A CNN analysis has found that those numbers have been inflated. But Musk says that his work will not stop as his team gets embedded into more government agencies.
(BEGIN VIDEO CLIP)
MUSK: People ask, how can you find ways to like in D.C.? I'm like, look, it's like being in a room, and there's the wall, the roofs and the floor are all targets. So it's like you're going to close your eyes and go shoot in any direction. So you can't miss.
It's money that's taken away from -- from things that are destructive to the country. That and from organizations that hate you.
(END VIDEO CLIP)
HUNT: Joining us now to discuss is Nick Johnston. He is the publisher of "Axios".
Nick, good morning.
NICHOLAS JOHNSTON, PUBLISHER, AXIOS: Good morning.
HUNT: So, Elon Musk and, you know, the Silicon Valley sort of general motto, move fast and break things.
JOHNSTON: Yes. HUNT: His -- his latest target is the Internal Revenue Service.
Now, the way they've approached a lot of this has been to fire first, ask questions later. It's led them to have to reinstate, for example, people who make sure their nuclear weapons stockpile is kept safe.
But in this case, if they break the IRS, do they have time to fix it before people are going to get their checks in the mail?
JOHNSTON: This is the real interesting thing here. So we've spent a lot of time trying to figure where there's going to be some daylight between Republicans on the Hill and the president. We thought maybe a little bit from these confirmation hearings, as you just had at the top of the hour. They've all sailed through, not really there.
Now for these kinds of cuts, I like that quote right there of Elon Musk.
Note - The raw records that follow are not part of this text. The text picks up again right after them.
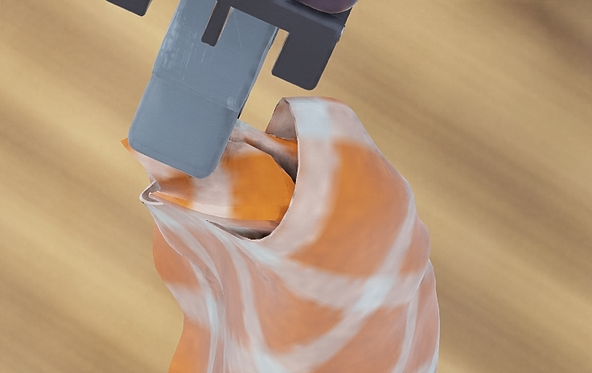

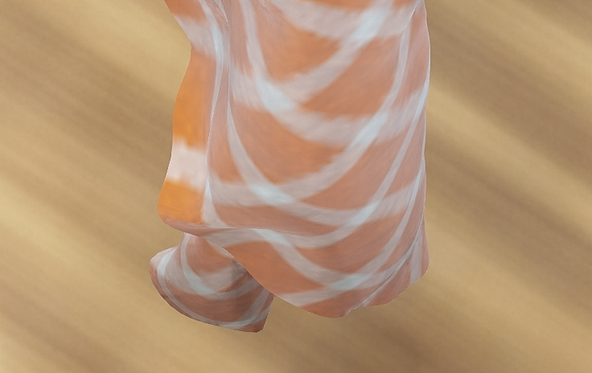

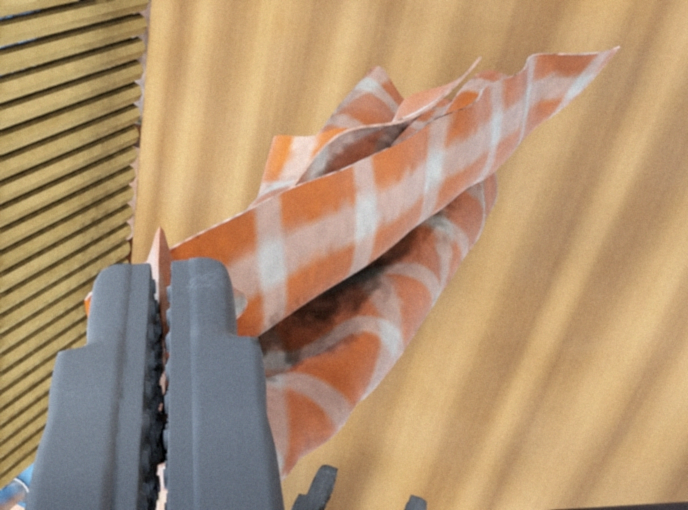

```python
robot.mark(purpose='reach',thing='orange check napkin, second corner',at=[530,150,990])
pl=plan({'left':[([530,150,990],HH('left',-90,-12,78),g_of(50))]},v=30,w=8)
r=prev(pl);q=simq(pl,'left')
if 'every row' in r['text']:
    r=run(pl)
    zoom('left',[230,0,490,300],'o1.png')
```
We're going to shoot at everything. Appropriators on the Hill do not like talk about that. That is something that they guard very jealously, and I think were starting to see some of that pushback come again, right? Like you go into Twitter, you fire a bunch of people that go down a little bit, you fix it, okay, that's no problem.
Someone doesn't get a refund check. Someone doesn't get a Social Security check. A lot of phones on the Hill are going to start to ring, and there's going to be consequences, I think.
HUNT: Because that's the thing, right? Like there is this general sense and I think, you know, were starting to see some of it in polling. But, you know, Americans generally or a lot of them feel okay, maybe the government is too bloated. It makes sense to me. It's too big. We need to like make it more efficient.
And there are a lot of people who hate the IRS, right? I mean, nobody likes paying taxes. Let's be real.
JOHNSTON: People like getting refunds.
HUNT: People like getting refunds on time, right?
JOHNSTON: No, that's really interesting. So I spent a little bit of time on the road in the last week in Louisiana and Ohio.
[05:05:00]
Now these are not purple swing states. These are deep red states meeting with a lot of business leaders who are very default Trump supporters.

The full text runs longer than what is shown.